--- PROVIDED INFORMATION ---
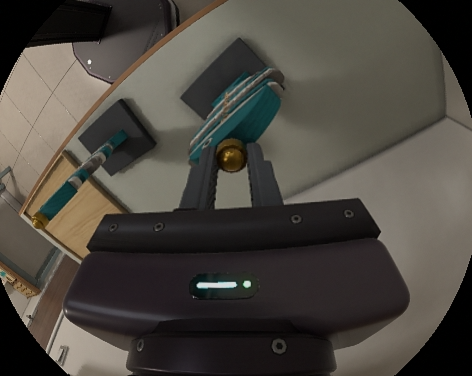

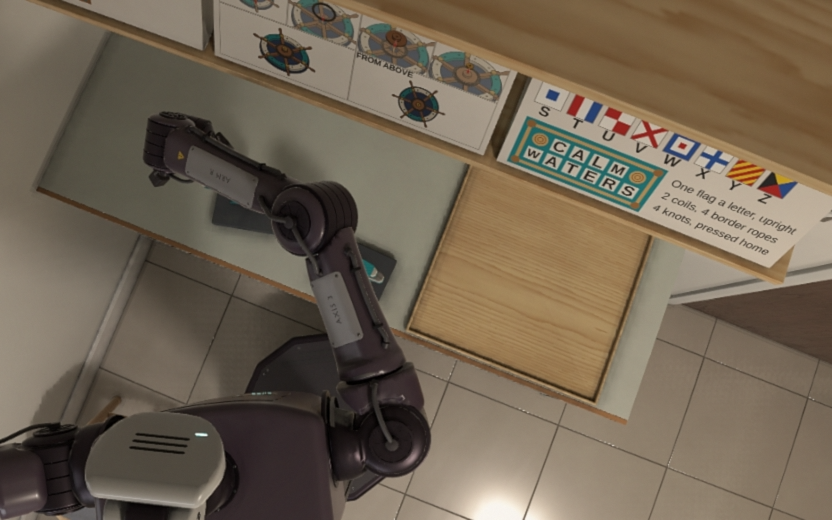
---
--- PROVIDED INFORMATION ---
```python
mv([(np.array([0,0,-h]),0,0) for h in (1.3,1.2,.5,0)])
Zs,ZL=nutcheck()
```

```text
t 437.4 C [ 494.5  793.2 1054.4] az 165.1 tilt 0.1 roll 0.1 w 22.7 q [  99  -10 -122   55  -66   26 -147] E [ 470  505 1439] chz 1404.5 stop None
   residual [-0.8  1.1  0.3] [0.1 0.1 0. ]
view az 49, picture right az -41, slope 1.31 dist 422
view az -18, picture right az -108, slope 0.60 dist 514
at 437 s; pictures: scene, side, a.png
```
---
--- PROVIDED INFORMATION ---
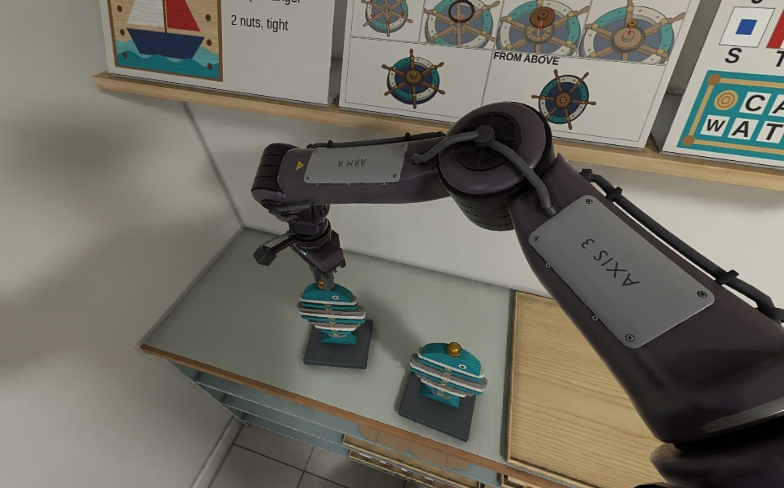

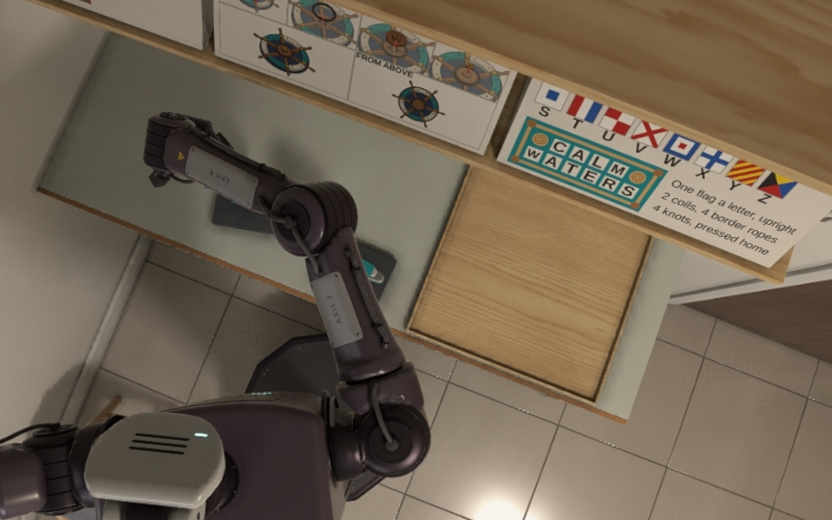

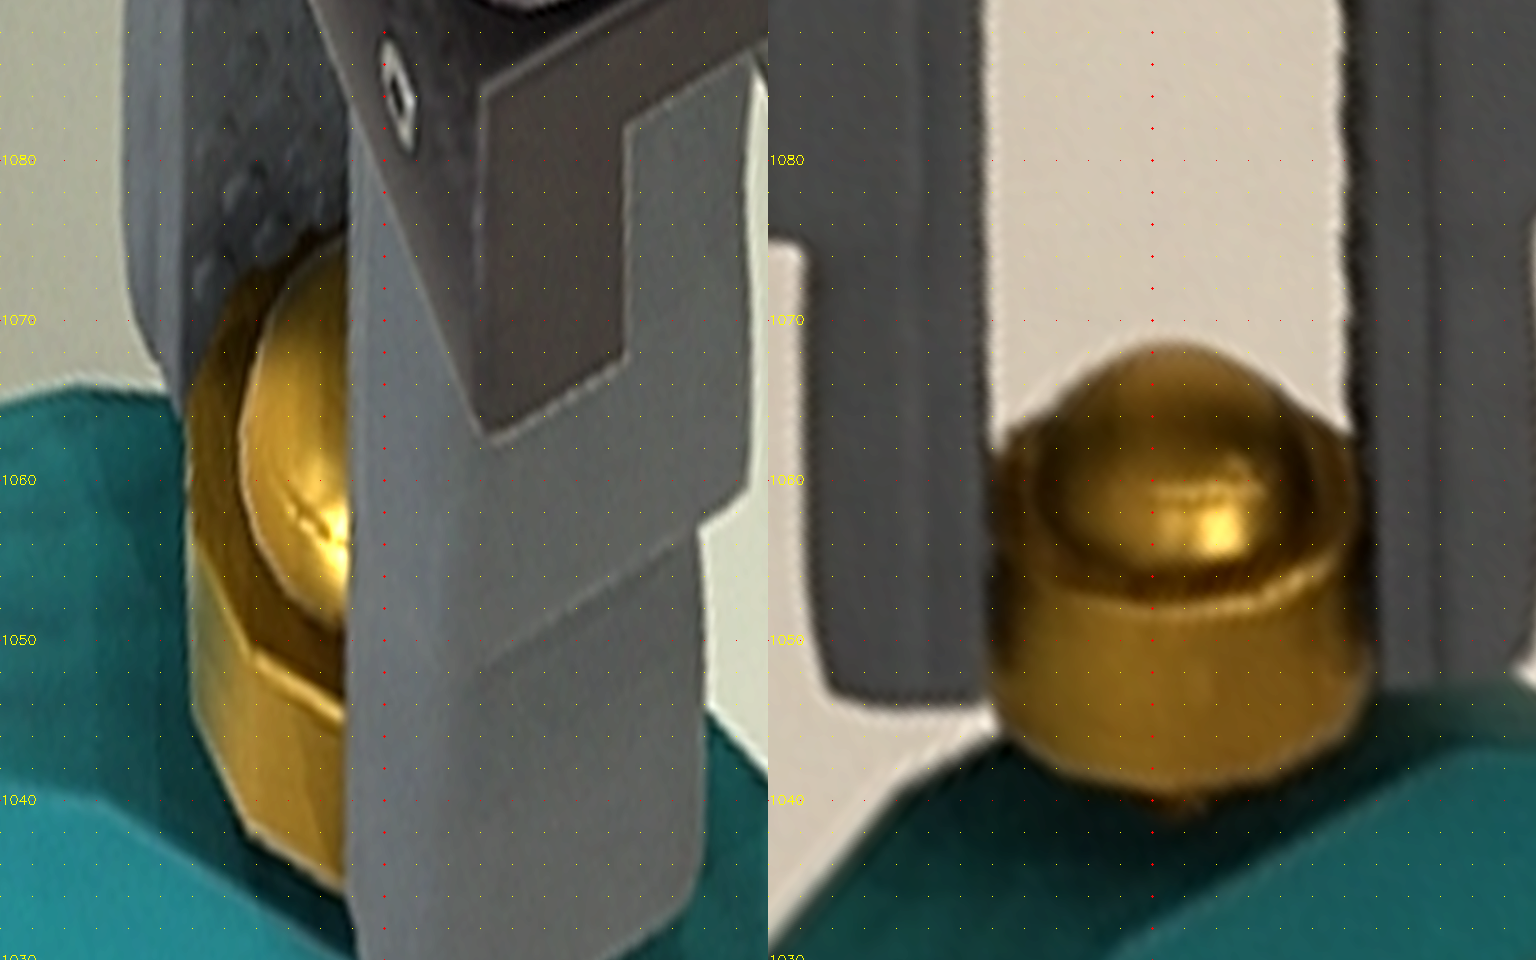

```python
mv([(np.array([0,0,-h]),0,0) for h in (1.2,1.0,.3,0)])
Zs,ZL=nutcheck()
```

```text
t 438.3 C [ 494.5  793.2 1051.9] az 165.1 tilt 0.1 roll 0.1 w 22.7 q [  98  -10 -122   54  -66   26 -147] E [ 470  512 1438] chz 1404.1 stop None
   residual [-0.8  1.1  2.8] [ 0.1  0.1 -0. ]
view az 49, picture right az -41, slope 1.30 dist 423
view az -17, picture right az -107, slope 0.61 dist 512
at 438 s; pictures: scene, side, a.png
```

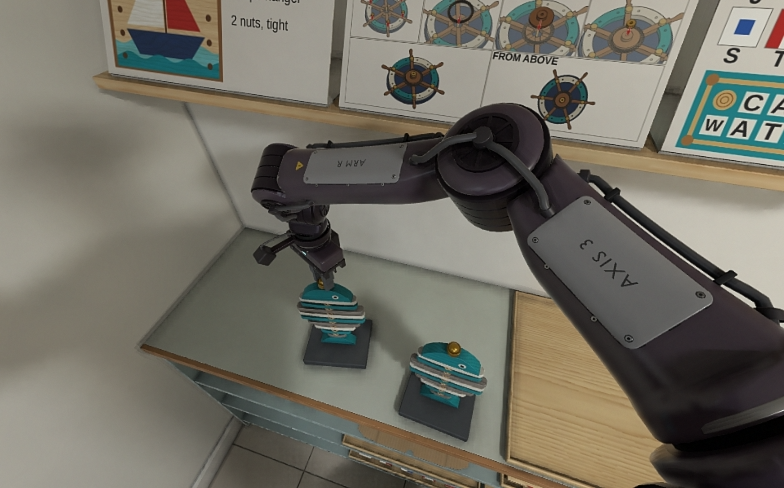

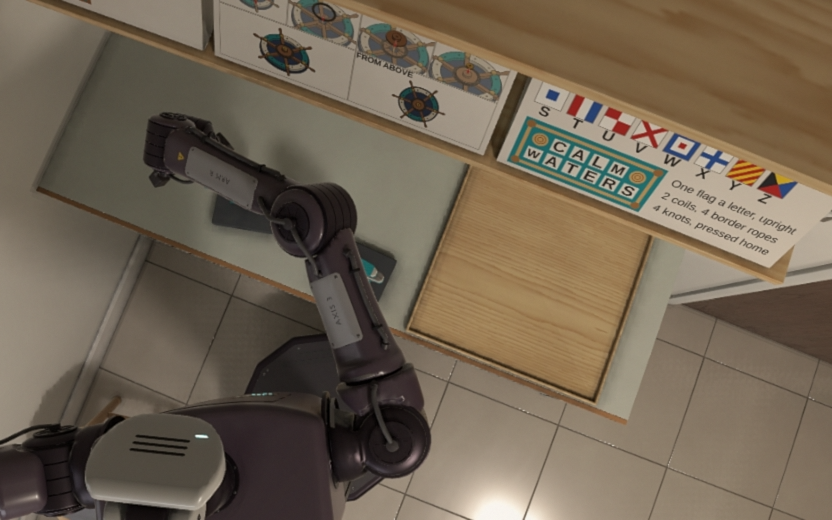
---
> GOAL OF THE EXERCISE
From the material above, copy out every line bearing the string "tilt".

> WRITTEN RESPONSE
t 437.4 C [ 494.5  793.2 1054.4] az 165.1 tilt 0.1 roll 0.1 w 22.7 q [  99  -10 -122   55  -66   26 -147] E [ 470  505 1439] chz 1404.5 stop None
t 438.3 C [ 494.5  793.2 1051.9] az 165.1 tilt 0.1 roll 0.1 w 22.7 q [  98  -10 -122   54  -66   26 -147] E [ 470  512 1438] chz 1404.1 stop None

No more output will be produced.